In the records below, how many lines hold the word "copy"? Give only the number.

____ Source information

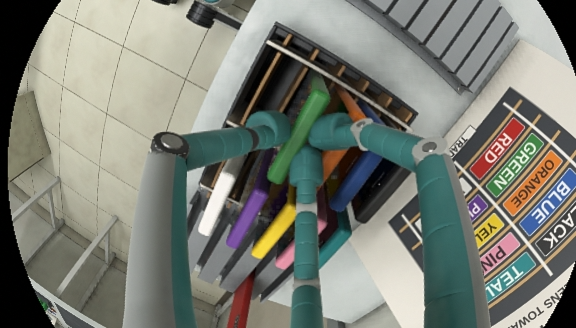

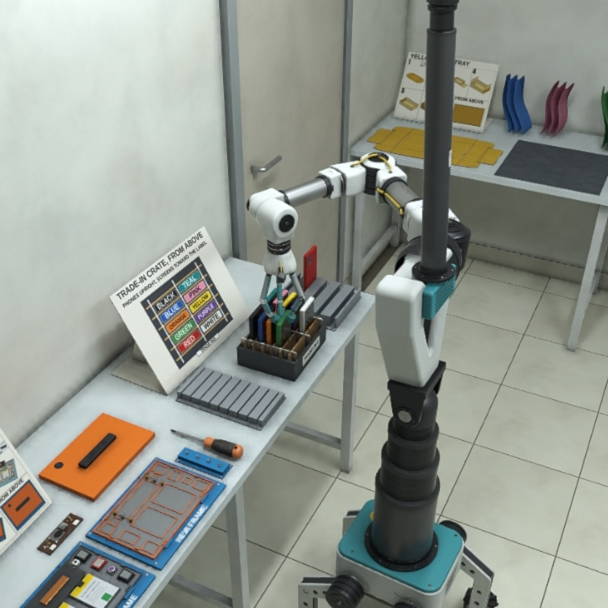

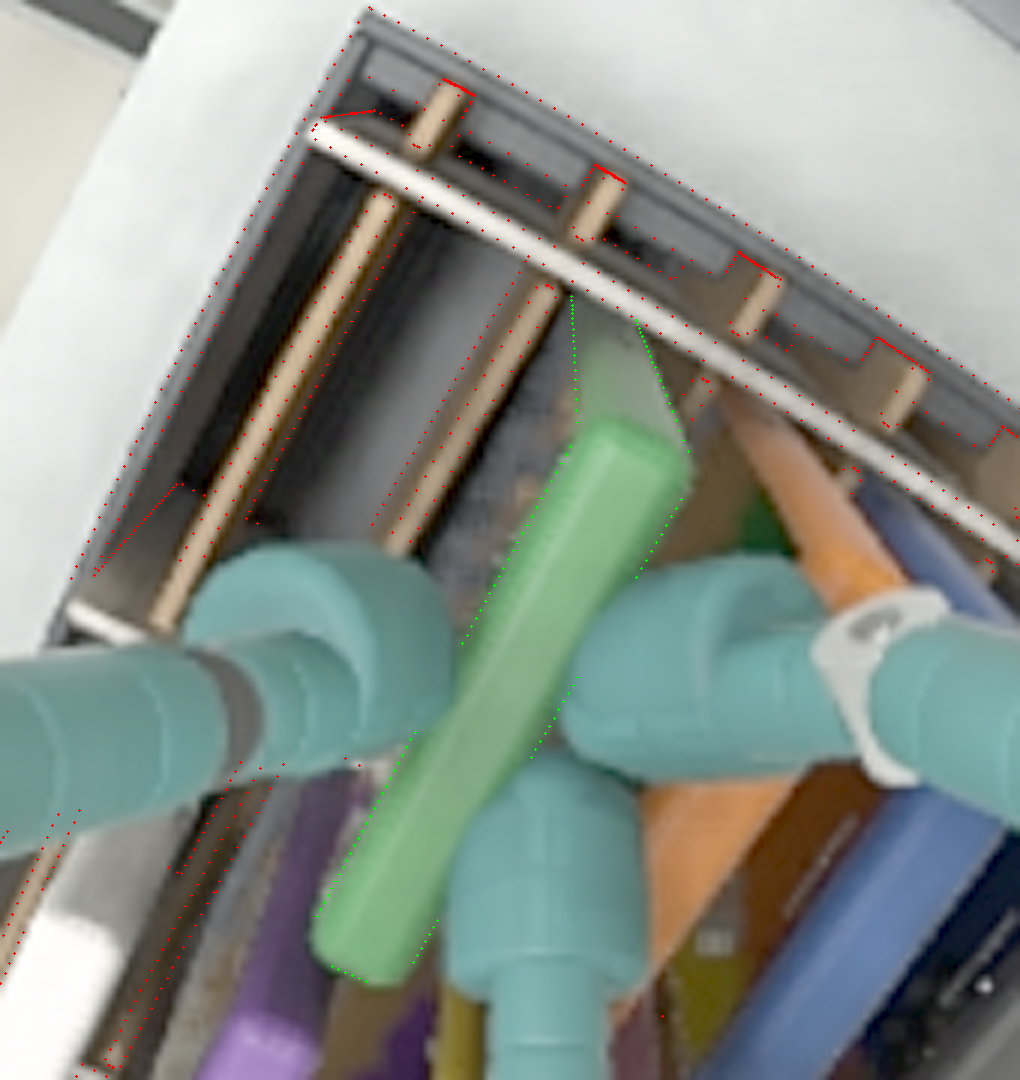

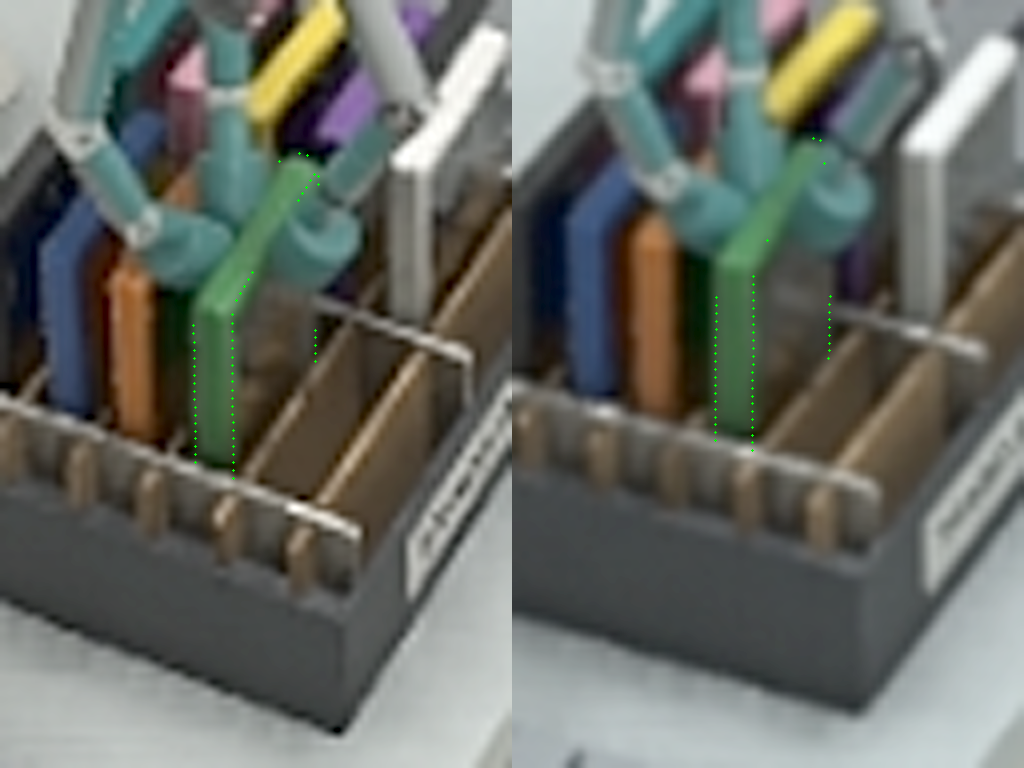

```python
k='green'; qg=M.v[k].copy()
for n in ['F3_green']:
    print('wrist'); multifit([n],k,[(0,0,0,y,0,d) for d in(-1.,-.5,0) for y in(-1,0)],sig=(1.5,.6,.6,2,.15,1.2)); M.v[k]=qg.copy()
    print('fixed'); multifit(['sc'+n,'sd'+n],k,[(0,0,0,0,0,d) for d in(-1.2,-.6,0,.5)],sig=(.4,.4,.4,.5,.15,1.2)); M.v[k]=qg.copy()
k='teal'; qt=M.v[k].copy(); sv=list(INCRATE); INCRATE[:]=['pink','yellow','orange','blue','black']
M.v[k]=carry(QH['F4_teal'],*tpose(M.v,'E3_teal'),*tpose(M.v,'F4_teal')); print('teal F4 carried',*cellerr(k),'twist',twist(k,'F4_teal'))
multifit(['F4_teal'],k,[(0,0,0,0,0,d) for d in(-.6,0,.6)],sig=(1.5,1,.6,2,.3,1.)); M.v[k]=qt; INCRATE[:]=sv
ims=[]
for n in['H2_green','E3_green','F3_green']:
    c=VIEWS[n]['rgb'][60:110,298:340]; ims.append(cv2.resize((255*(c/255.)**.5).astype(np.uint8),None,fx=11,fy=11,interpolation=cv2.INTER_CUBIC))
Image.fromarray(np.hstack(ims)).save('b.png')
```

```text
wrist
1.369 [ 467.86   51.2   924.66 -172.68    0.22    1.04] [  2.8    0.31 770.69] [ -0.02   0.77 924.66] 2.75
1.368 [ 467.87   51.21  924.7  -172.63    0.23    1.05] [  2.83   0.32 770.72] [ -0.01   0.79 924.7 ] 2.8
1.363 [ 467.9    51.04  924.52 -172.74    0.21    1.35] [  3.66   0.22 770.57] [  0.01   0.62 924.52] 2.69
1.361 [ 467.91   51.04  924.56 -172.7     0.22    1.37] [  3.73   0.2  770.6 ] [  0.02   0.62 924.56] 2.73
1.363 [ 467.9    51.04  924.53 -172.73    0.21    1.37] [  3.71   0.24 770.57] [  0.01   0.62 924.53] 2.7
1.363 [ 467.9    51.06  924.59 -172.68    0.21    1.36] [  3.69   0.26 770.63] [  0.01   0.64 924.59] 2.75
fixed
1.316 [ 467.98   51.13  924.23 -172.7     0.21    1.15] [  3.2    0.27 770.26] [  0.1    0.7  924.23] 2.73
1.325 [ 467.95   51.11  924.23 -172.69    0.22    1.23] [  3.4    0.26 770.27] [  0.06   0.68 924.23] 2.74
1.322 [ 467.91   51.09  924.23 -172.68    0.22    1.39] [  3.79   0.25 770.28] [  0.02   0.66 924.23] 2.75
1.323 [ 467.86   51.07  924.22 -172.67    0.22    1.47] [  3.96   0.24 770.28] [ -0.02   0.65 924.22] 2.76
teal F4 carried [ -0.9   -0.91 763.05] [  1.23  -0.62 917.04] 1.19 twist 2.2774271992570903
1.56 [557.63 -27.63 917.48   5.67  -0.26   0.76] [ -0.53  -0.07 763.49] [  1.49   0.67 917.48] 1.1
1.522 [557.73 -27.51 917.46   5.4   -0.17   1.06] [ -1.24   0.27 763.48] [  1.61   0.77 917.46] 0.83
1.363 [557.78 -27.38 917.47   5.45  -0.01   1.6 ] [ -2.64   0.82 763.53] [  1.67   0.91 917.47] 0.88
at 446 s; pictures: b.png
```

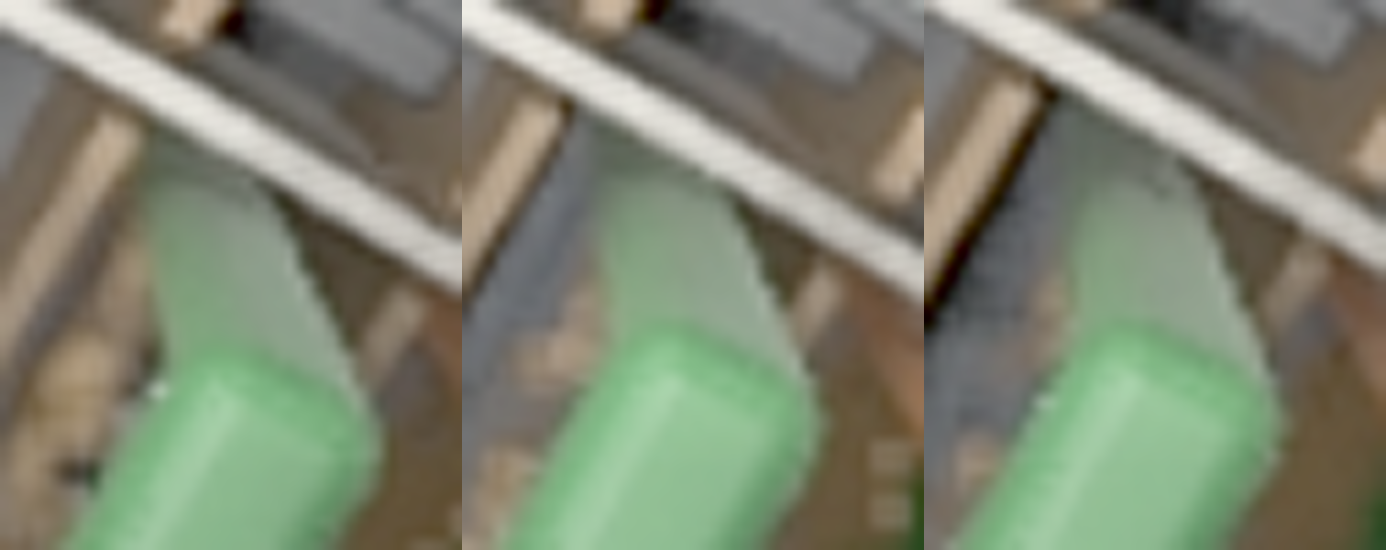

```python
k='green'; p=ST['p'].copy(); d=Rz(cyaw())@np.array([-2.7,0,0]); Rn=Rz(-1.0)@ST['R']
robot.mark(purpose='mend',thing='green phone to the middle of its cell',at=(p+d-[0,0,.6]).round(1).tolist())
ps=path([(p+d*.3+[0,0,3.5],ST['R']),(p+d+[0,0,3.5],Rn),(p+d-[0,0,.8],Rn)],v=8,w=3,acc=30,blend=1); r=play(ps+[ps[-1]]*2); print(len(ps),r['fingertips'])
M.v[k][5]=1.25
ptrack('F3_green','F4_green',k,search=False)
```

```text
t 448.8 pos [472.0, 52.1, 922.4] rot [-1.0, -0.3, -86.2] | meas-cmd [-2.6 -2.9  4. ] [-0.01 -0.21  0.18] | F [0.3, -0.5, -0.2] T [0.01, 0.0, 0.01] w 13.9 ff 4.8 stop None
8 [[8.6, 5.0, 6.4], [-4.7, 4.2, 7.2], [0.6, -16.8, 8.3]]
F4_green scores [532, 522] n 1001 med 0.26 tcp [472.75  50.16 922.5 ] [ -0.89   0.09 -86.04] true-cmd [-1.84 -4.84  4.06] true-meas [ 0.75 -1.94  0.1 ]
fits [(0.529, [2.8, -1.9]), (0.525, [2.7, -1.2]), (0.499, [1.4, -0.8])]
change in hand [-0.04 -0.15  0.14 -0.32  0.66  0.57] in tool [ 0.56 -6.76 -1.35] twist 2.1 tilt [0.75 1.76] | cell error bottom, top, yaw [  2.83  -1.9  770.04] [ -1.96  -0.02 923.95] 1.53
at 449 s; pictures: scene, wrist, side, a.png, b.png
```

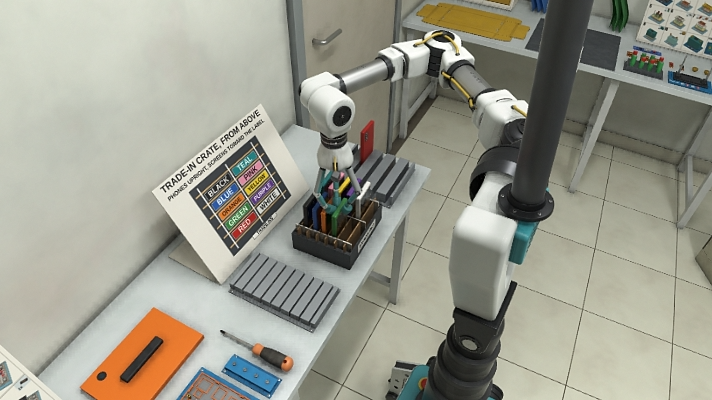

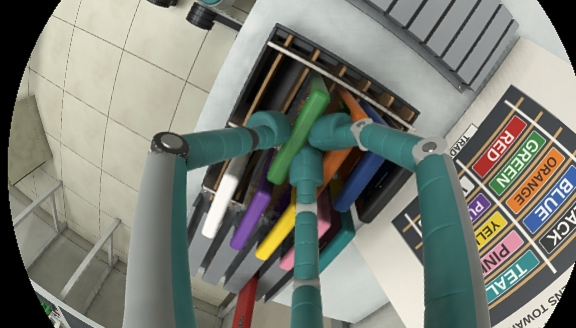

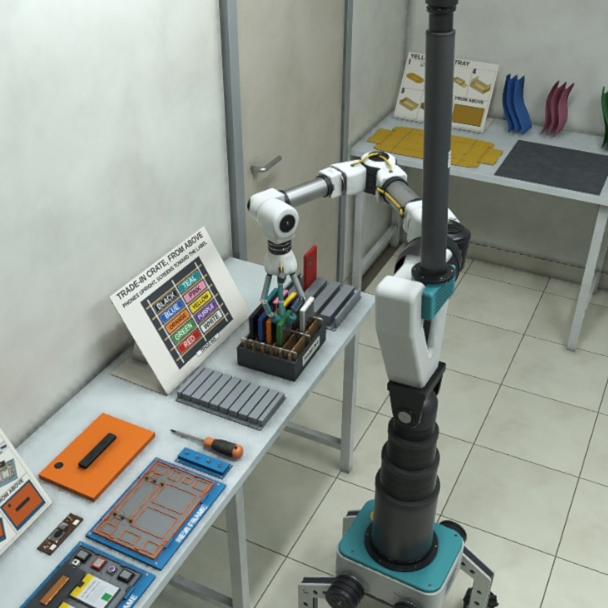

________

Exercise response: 5